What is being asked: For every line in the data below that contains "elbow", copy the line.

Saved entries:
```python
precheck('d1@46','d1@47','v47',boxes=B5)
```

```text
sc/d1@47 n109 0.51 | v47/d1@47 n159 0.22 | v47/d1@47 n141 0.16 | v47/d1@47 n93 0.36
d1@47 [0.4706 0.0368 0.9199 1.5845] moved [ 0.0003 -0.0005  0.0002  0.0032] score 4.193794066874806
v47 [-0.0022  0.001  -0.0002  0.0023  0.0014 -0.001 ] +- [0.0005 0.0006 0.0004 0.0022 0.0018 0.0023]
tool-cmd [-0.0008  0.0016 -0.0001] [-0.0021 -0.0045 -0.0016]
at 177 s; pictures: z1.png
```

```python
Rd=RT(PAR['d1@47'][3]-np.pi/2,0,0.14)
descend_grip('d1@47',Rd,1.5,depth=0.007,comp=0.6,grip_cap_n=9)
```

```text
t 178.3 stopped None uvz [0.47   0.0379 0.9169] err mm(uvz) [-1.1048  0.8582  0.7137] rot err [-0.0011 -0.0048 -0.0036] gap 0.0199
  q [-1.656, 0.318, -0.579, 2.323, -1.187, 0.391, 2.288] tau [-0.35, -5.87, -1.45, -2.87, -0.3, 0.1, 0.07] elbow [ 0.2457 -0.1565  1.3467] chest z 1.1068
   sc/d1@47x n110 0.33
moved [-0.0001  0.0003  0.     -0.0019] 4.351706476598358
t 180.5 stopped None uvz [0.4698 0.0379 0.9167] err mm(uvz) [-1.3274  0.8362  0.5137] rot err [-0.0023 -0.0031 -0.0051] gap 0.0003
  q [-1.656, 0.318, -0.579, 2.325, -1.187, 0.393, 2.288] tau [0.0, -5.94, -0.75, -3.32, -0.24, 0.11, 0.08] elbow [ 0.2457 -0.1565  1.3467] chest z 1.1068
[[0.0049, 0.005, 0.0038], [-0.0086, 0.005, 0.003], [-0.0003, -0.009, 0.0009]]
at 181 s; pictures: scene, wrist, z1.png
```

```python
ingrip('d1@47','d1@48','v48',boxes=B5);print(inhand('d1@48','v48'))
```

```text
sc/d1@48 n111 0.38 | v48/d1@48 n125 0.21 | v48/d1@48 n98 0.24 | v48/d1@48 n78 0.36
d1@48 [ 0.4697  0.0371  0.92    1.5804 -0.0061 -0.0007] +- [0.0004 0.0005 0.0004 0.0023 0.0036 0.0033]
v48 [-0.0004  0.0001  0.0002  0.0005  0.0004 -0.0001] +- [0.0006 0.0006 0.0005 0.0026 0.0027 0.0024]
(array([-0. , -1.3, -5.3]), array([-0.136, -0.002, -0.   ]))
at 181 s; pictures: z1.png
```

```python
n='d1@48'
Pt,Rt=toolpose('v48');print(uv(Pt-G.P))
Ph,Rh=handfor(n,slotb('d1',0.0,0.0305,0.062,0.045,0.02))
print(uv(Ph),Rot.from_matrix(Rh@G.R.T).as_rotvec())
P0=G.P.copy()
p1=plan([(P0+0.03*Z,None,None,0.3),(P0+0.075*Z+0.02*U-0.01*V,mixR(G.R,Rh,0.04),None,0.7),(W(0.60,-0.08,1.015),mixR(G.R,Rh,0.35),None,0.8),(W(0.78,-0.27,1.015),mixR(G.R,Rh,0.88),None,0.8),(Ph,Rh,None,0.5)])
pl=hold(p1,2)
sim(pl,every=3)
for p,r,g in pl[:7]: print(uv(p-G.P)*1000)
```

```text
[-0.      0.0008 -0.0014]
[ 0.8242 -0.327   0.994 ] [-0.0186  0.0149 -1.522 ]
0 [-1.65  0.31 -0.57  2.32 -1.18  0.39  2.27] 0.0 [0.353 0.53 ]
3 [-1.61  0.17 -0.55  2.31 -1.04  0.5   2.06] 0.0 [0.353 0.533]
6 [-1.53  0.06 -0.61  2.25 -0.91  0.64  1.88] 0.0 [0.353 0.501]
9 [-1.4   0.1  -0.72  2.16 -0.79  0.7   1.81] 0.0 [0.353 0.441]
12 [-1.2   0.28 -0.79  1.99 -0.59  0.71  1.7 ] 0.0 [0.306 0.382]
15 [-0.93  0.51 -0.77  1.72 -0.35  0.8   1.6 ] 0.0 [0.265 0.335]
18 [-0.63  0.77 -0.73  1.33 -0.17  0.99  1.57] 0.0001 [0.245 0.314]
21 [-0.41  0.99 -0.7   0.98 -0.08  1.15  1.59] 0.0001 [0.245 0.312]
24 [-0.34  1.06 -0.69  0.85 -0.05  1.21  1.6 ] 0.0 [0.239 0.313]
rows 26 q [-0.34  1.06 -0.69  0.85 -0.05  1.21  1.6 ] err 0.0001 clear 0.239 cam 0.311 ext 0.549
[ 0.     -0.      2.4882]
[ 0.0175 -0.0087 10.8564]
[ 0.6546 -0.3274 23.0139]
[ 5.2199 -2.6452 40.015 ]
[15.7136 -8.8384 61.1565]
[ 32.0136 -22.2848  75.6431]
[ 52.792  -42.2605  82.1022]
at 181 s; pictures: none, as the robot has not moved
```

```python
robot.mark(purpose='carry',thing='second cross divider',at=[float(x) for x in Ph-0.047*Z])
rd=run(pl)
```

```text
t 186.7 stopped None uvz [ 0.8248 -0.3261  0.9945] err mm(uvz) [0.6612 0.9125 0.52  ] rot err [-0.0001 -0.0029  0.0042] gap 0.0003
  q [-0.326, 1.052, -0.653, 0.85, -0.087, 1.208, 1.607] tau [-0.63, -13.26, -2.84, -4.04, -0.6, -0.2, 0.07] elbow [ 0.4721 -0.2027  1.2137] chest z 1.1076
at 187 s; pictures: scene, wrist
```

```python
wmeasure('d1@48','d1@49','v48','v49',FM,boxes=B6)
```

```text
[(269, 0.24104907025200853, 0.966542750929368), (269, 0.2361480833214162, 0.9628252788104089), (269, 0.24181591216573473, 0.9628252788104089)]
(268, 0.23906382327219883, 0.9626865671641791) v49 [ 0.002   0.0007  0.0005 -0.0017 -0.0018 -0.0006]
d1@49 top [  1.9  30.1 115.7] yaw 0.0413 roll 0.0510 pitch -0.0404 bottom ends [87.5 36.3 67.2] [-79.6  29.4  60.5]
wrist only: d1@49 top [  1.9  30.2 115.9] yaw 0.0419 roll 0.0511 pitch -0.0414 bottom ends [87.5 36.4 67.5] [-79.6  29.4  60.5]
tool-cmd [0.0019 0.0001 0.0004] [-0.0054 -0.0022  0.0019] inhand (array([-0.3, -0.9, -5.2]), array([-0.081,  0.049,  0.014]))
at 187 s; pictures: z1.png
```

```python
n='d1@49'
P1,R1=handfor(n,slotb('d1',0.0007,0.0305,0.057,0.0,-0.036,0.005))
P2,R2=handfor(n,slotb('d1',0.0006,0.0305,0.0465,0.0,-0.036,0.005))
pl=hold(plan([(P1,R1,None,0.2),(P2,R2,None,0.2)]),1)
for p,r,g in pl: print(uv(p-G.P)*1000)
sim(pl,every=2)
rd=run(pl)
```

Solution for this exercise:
  q [-1.656, 0.318, -0.579, 2.323, -1.187, 0.391, 2.288] tau [-0.35, -5.87, -1.45, -2.87, -0.3, 0.1, 0.07] elbow [ 0.2457 -0.1565  1.3467] chest z 1.1068
  q [-1.656, 0.318, -0.579, 2.325, -1.187, 0.393, 2.288] tau [0.0, -5.94, -0.75, -3.32, -0.24, 0.11, 0.08] elbow [ 0.2457 -0.1565  1.3467] chest z 1.1068
  q [-0.326, 1.052, -0.653, 0.85, -0.087, 1.208, 1.607] tau [-0.63, -13.26, -2.84, -4.04, -0.6, -0.2, 0.07] elbow [ 0.4721 -0.2027  1.2137] chest z 1.1076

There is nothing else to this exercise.